Figure 1. FACS analysis of Colo230 and Colo320TP1 cells after 72 h exposure to 20 nM rapamycin, combined with 100 µM thymidine
(TdR), 10 µM TPI, or TdR + TPI: (A) cell distribution; and (B) the percentage of cells in the sub-G1-phase. Values represent means of at
least four independent experiments ± SEM. Rapa: Rapamycin; TdR: thymidine; TPI: thymidine phosphorylase inhibitor.
Effects of TdR, TPI and rapamycin on intracellular kinase phosphorylation levels
Rapamycin is a specific inhibitor of mTOR, a serine-threonine protein kinase directly downstream of Akt
and upstream of p70S6k. Therefore, the expression and phosphorylation levels of these intracellular kinases
were determined.
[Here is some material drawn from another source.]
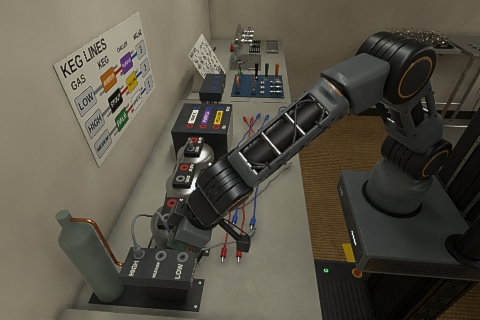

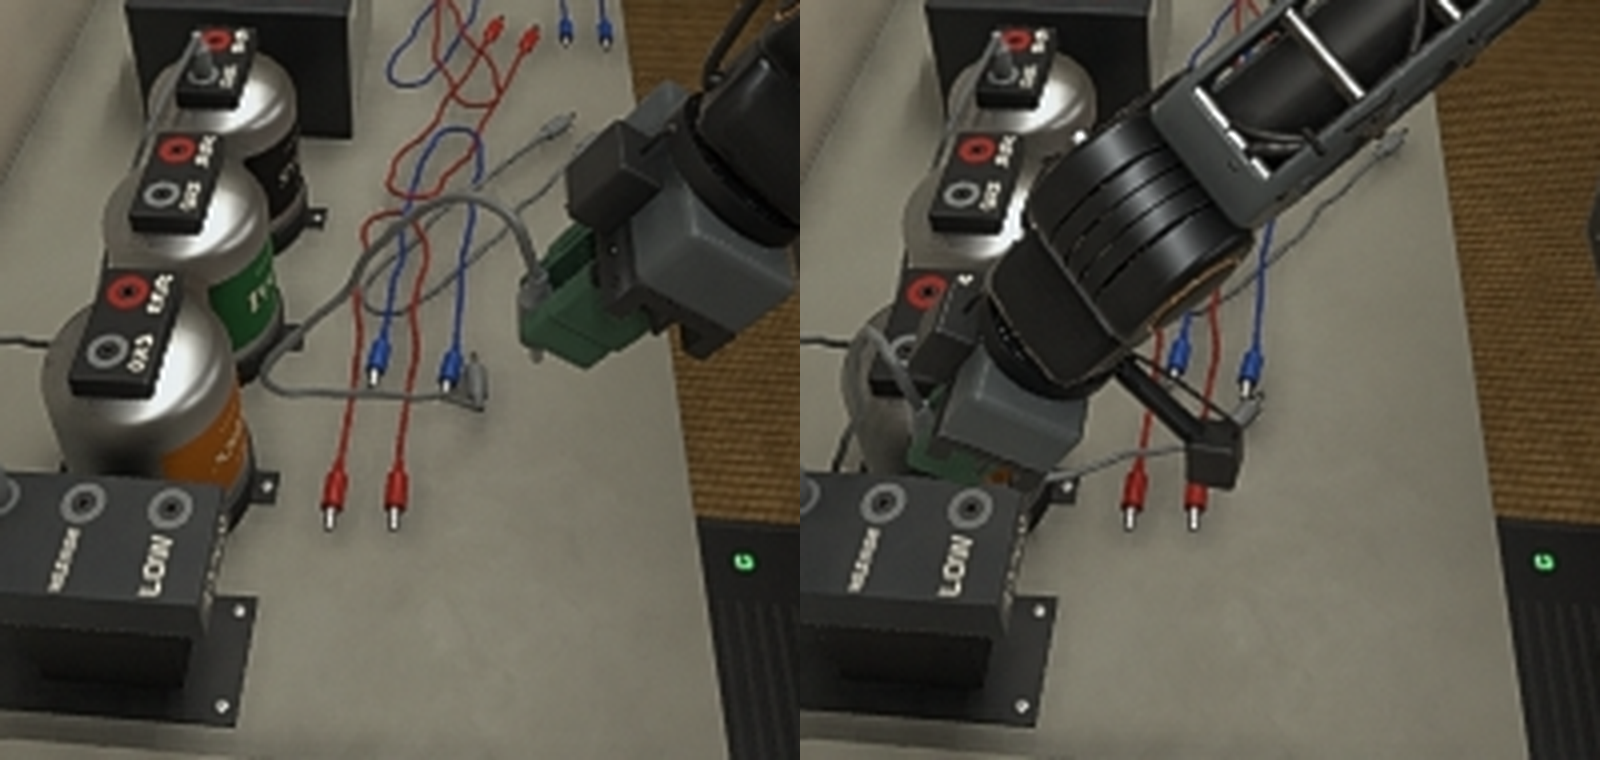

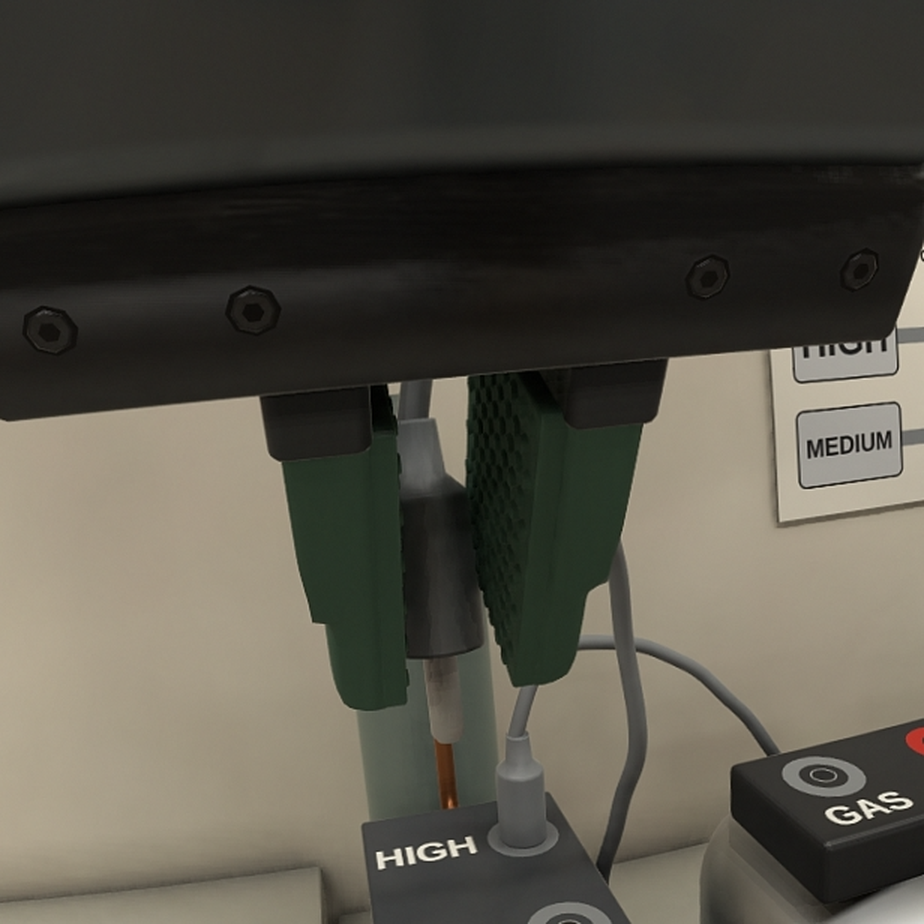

In Colo320 cells, TdR and rapamycin decreased phosphorylation of mTOR, Akt, and
p70S6k [Figure 2], but TPI increased the phosphorylation of p70/S6k. In Colo320TP1 cells, TdR increased
p70S6k phosphorylation slightly. Rapamycin completely inhibited p70/S6k phosphorylation levels, while
mTOR phosphorylation hardly decreased. TPI alone hardly affected the intracellular signal transduction
pathway in these cells. The protective factor of TdR in Colo320TP1 cells was possibly mediated by activation
of p70/S6k by TdR, while, in Colo320 cells, this seems to be mediated by another mechanism.